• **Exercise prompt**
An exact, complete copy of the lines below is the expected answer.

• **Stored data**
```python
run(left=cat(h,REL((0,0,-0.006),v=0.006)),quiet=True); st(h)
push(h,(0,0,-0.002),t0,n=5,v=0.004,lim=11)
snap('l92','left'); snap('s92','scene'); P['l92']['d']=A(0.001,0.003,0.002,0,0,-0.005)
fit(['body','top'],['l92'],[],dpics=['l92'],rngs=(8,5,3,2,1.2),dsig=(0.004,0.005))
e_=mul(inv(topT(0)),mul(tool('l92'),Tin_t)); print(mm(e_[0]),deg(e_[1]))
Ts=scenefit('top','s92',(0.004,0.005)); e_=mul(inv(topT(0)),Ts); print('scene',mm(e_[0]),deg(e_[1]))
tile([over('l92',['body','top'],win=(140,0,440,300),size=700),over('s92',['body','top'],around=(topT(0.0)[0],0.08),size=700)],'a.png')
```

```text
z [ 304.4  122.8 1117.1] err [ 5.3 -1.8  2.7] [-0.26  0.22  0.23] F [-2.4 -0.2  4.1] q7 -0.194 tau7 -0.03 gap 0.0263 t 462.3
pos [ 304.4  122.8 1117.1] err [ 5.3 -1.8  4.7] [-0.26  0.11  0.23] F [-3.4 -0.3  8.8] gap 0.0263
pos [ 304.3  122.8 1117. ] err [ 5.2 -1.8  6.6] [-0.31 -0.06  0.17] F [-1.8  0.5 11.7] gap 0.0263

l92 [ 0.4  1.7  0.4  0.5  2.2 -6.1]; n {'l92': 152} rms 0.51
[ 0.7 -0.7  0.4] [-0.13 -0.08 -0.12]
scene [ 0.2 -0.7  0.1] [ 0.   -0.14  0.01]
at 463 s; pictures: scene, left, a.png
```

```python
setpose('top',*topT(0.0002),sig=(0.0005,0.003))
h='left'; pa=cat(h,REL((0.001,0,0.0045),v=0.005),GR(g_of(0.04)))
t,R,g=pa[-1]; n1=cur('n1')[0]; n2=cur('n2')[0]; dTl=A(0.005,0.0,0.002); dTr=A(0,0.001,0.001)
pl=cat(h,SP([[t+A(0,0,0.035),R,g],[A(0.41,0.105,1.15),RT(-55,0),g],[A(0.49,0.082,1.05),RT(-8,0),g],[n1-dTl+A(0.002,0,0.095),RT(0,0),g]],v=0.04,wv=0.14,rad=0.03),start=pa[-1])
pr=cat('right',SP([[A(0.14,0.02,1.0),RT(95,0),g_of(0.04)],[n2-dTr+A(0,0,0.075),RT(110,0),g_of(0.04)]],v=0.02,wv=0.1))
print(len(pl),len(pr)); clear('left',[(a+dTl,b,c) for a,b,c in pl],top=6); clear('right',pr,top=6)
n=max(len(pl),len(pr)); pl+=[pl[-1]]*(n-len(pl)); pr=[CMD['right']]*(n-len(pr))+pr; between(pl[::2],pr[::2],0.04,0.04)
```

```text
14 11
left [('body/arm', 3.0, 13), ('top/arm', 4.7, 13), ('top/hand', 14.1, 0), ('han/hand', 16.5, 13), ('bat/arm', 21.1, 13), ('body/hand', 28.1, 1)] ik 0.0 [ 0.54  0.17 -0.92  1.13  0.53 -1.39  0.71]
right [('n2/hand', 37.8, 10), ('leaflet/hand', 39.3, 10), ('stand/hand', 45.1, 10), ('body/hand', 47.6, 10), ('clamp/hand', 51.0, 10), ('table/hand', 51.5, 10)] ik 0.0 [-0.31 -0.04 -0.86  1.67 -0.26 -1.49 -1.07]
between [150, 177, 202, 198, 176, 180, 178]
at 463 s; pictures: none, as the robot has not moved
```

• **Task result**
```python
run(left=cat(h,REL((0,0,-0.006),v=0.006)),quiet=True); st(h)
push(h,(0,0,-0.002),t0,n=5,v=0.004,lim=11)
snap('l92','left'); snap('s92','scene'); P['l92']['d']=A(0.001,0.003,0.002,0,0,-0.005)
fit(['body','top'],['l92'],[],dpics=['l92'],rngs=(8,5,3,2,1.2),dsig=(0.004,0.005))
e_=mul(inv(topT(0)),mul(tool('l92'),Tin_t)); print(mm(e_[0]),deg(e_[1]))
Ts=scenefit('top','s92',(0.004,0.005)); e_=mul(inv(topT(0)),Ts); print('scene',mm(e_[0]),deg(e_[1]))
tile([over('l92',['body','top'],win=(140,0,440,300),size=700),over('s92',['body','top'],around=(topT(0.0)[0],0.08),size=700)],'a.png')
```

```text
z [ 304.4  122.8 1117.1] err [ 5.3 -1.8  2.7] [-0.26  0.22  0.23] F [-2.4 -0.2  4.1] q7 -0.194 tau7 -0.03 gap 0.0263 t 462.3
pos [ 304.4  122.8 1117.1] err [ 5.3 -1.8  4.7] [-0.26  0.11  0.23] F [-3.4 -0.3  8.8] gap 0.0263
pos [ 304.3  122.8 1117. ] err [ 5.2 -1.8  6.6] [-0.31 -0.06  0.17] F [-1.8  0.5 11.7] gap 0.0263

l92 [ 0.4  1.7  0.4  0.5  2.2 -6.1]; n {'l92': 152} rms 0.51
[ 0.7 -0.7  0.4] [-0.13 -0.08 -0.12]
scene [ 0.2 -0.7  0.1] [ 0.   -0.14  0.01]
at 463 s; pictures: scene, left, a.png
```

```python
setpose('top',*topT(0.0002),sig=(0.0005,0.003))
h='left'; pa=cat(h,REL((0.001,0,0.0045),v=0.005),GR(g_of(0.04)))
t,R,g=pa[-1]; n1=cur('n1')[0]; n2=cur('n2')[0]; dTl=A(0.005,0.0,0.002); dTr=A(0,0.001,0.001)
pl=cat(h,SP([[t+A(0,0,0.035),R,g],[A(0.41,0.105,1.15),RT(-55,0),g],[A(0.49,0.082,1.05),RT(-8,0),g],[n1-dTl+A(0.002,0,0.095),RT(0,0),g]],v=0.04,wv=0.14,rad=0.03),start=pa[-1])
pr=cat('right',SP([[A(0.14,0.02,1.0),RT(95,0),g_of(0.04)],[n2-dTr+A(0,0,0.075),RT(110,0),g_of(0.04)]],v=0.02,wv=0.1))
print(len(pl),len(pr)); clear('left',[(a+dTl,b,c) for a,b,c in pl],top=6); clear('right',pr,top=6)
n=max(len(pl),len(pr)); pl+=[pl[-1]]*(n-len(pl)); pr=[CMD['right']]*(n-len(pr))+pr; between(pl[::2],pr[::2],0.04,0.04)
```

```text
14 11
left [('body/arm', 3.0, 13), ('top/arm', 4.7, 13), ('top/hand', 14.1, 0), ('han/hand', 16.5, 13), ('bat/arm', 21.1, 13), ('body/hand', 28.1, 1)] ik 0.0 [ 0.54  0.17 -0.92  1.13  0.53 -1.39  0.71]
right [('n2/hand', 37.8, 10), ('leaflet/hand', 39.3, 10), ('stand/hand', 45.1, 10), ('body/hand', 47.6, 10), ('clamp/hand', 51.0, 10), ('table/hand', 51.5, 10)] ik 0.0 [-0.31 -0.04 -0.86  1.67 -0.26 -1.49 -1.07]
between [150, 177, 202, 198, 176, 180, 178]
at 463 s; pictures: none, as the robot has not moved
```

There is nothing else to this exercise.